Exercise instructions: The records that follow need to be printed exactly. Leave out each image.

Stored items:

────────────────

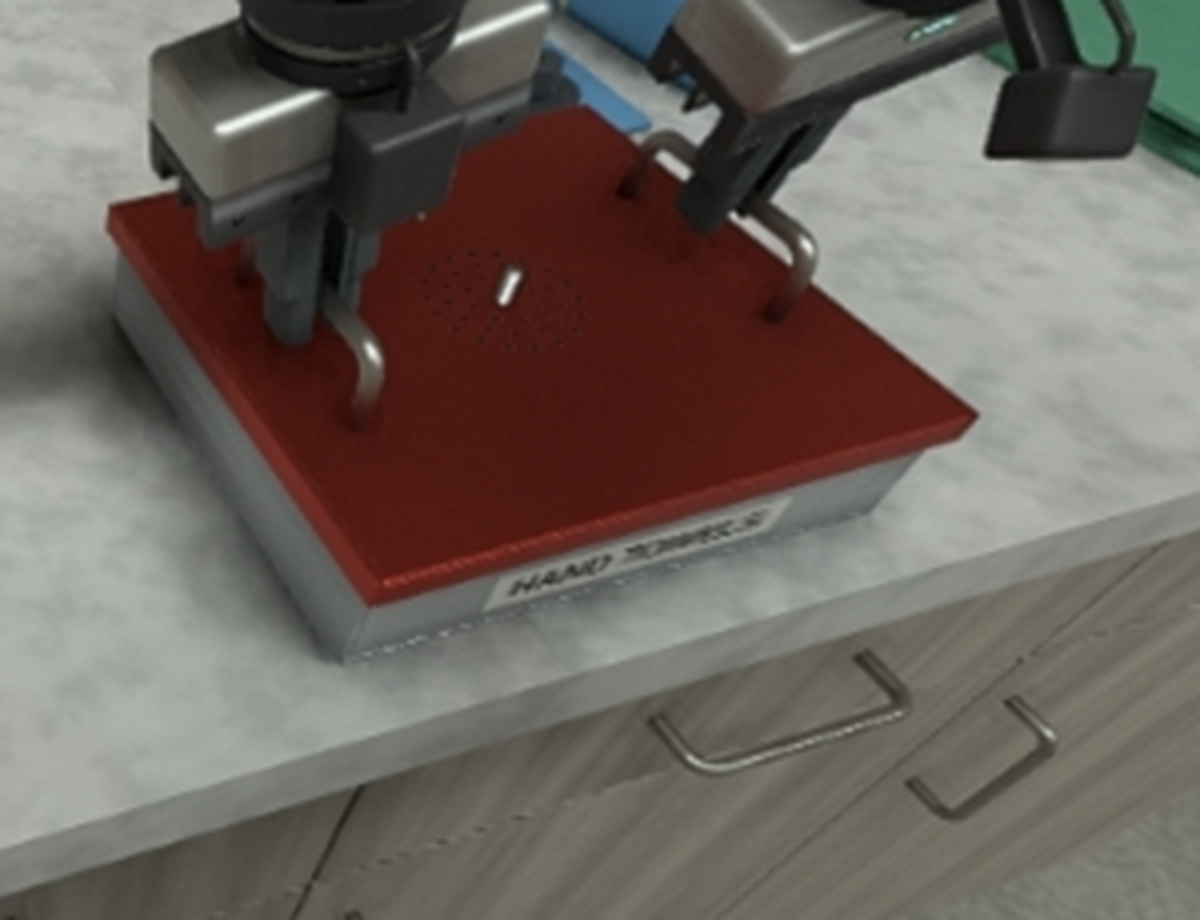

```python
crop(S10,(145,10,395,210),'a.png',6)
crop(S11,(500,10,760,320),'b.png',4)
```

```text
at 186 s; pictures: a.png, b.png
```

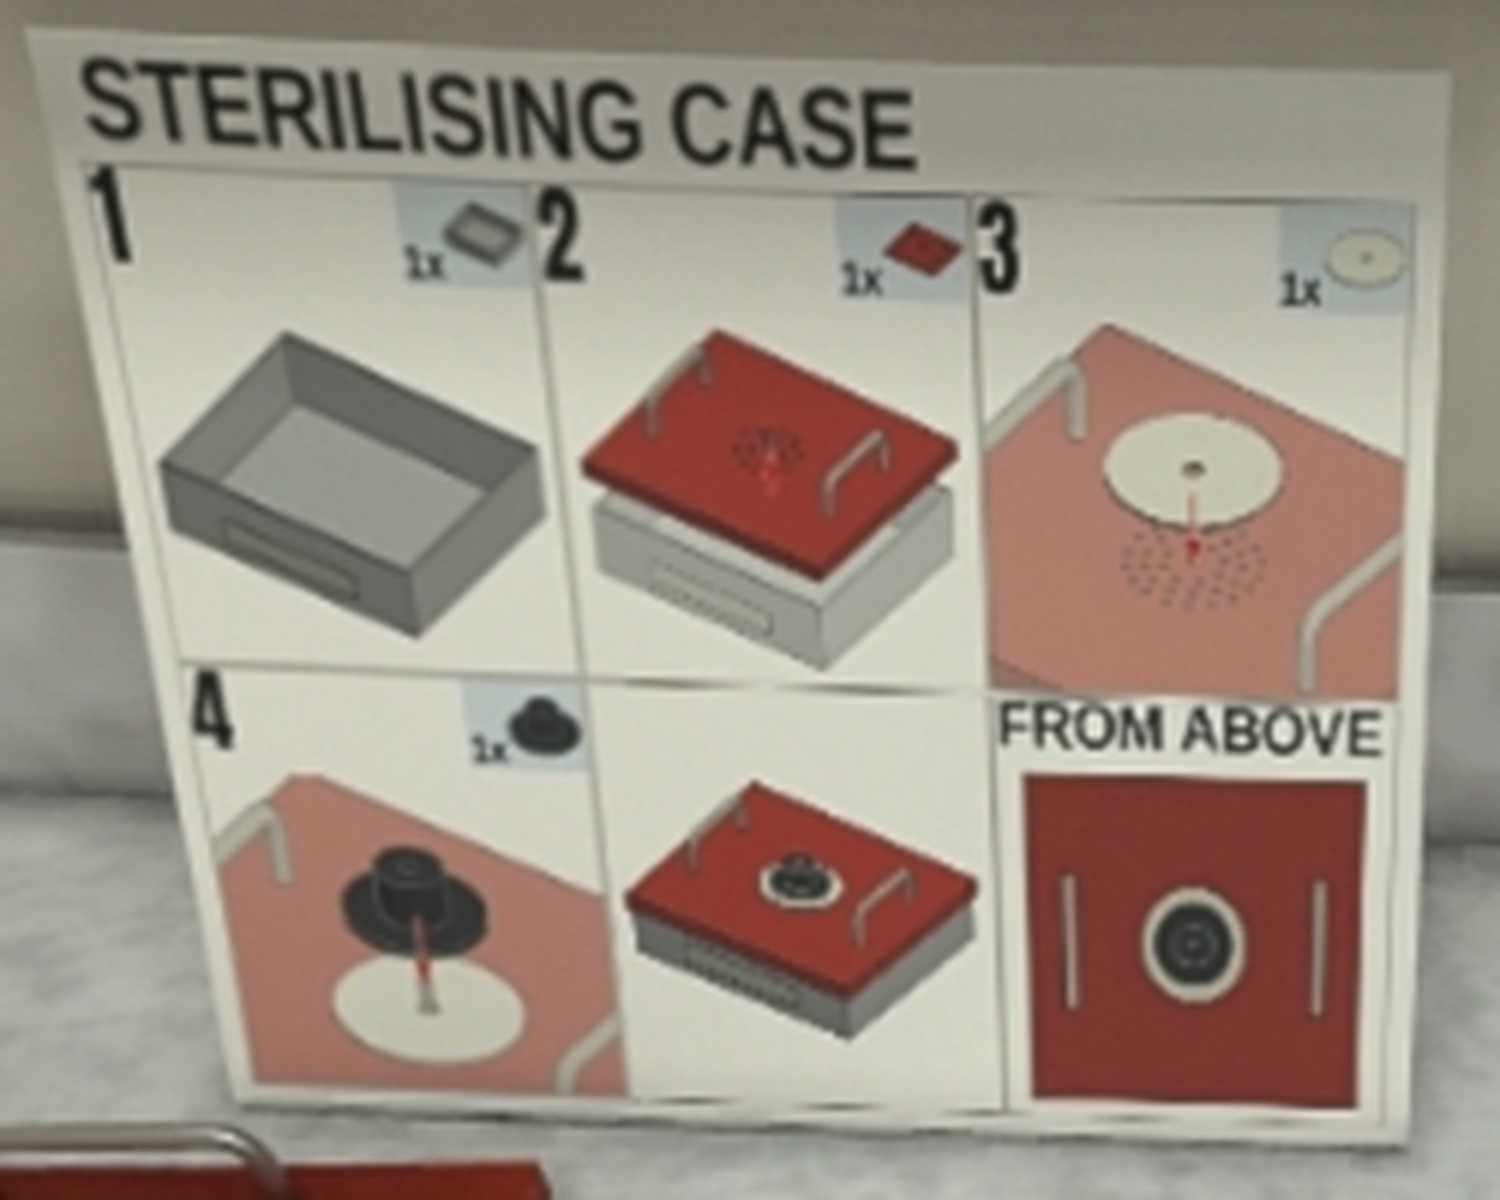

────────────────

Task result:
```python
crop(S10,(145,10,395,210),'a.png',6)
crop(S11,(500,10,760,320),'b.png',4)
```

```text
at 186 s; pictures: a.png, b.png
```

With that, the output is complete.